I will briefly outline two of the critical terms and theoretical concepts that I am developing for a French écocritique: ecological subjectivity and ecological dwelling.45 Given the number of contemporary French thinkers who are redefining human and non-human relations, my choice of Félix Guattari and Michel Serres may appear restrictive, but the concepts that I am articulating are not taken solely from their work. They are the result of reading these thinkers alongside the fictional works of two contemporary French authors: Marie Darrieussecq and Marie-Hélène Lafon. The general concepts of French ecological thought become entangled with the particularities of each story-world, complicating the relationship between philosophy and literature so that neither has precedence in a French ecocritical approach.

Ecological subjectivity

In response to the anthropocentric thinking of neoliberalism and consumer capitalism, ecocriticism has adopted what has occasionally been a categorical and problematic anti-anthropocentrism. The environmental text had been defined as one that gives centre stage to the natural world,46 yet much literature continues to be driven by human-derived plots and characters. Even in nature writing, the central lens for describing the physical world continues to be the human I/eye, and ← 265 | 266 → human language is the central tool. A French écocritique begins with the premise that the human subject cannot be so easily dissolved into the environment.
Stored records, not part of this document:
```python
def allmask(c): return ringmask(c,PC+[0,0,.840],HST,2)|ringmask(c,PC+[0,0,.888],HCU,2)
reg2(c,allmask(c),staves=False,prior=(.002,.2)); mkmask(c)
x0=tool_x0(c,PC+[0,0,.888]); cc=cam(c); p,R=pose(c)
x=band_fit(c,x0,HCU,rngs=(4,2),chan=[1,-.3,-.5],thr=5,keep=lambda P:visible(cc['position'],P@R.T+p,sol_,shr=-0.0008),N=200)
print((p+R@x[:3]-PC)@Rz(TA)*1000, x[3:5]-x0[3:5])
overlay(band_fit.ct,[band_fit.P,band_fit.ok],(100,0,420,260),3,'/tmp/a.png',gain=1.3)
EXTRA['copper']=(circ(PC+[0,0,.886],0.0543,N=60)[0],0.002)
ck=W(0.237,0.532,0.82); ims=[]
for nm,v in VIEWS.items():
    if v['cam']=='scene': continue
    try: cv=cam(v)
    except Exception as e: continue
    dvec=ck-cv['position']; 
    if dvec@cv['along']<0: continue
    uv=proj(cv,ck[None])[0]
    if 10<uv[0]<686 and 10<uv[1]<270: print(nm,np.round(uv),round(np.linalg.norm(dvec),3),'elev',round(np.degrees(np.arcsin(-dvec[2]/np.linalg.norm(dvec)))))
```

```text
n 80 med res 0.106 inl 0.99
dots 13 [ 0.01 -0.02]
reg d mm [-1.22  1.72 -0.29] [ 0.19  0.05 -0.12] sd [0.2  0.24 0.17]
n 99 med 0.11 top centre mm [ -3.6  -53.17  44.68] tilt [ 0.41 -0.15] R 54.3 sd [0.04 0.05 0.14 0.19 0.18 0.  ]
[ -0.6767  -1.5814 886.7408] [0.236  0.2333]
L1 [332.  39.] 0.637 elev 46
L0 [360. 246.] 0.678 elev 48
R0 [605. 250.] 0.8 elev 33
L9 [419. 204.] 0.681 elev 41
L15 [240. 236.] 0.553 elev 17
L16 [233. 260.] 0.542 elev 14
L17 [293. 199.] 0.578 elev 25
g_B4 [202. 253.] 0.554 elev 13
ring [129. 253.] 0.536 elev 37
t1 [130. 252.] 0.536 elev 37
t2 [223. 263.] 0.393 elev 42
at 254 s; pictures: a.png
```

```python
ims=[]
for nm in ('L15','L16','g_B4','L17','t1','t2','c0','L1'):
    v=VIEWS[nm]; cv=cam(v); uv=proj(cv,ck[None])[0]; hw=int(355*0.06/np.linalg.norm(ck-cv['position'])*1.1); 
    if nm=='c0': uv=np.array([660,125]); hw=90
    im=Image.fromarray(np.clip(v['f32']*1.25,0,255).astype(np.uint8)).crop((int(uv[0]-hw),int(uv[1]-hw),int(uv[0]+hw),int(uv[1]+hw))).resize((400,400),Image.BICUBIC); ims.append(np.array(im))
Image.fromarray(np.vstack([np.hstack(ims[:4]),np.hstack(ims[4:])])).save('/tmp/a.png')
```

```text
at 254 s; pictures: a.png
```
Without rehabilitating Cartesian dualism or a subject/object binary, Félix Guattari builds a theoretical framework for understanding the ways in which subjectivity takes form within environments, and apart from them. In Les Trois Écologies, Guattari describes the material processes of subjectification and desubjectification taking place in mental, social and environmental ecologies.47 These three ecologies form the basis of Guattari’s ecosophical thinking that remains hopeful about, yet wary of, the possibilities made available by new media and technologies. By carefully attending to subjectivities as dynamic, transforming and relational processes, Guattari offers a way of defining ecological subjectivity as something other than a set of practices or characteristics (such as ‘environmentally friendly’). In addition, Guattari turns to literature and the arts for examples of a new ‘ethico-aesthetic paradigm’ that works to undo the hold of advanced capitalism on the contemporary imagination.48

The act of pairing Guattari’s ecosophy with Marie Darrieussecq’s novels Bref séjour chez les vivants [A Brief Stay among the Living] (2001) and Le Pays [The Country] (2005) illustrates the literary imagination’s contribution to (re)thinking the processes of subjectivity that emerge in and from a material world.49 In her novels, Darrieussecq explores the state of flux in which the subject is caught as she – Darrieussecq’s main characters and narrators are all female – struggles against and with language to express and explode the limits of being and becoming. Subjectivity is always embodied in Darrieussecq’s novels, and necessarily involves a set of ecological conditions that change as the character inhabits different places and times. In the end, ecological subjectivity is a tenuous, fragile affair that terminates in death as often as it gives birth to new life.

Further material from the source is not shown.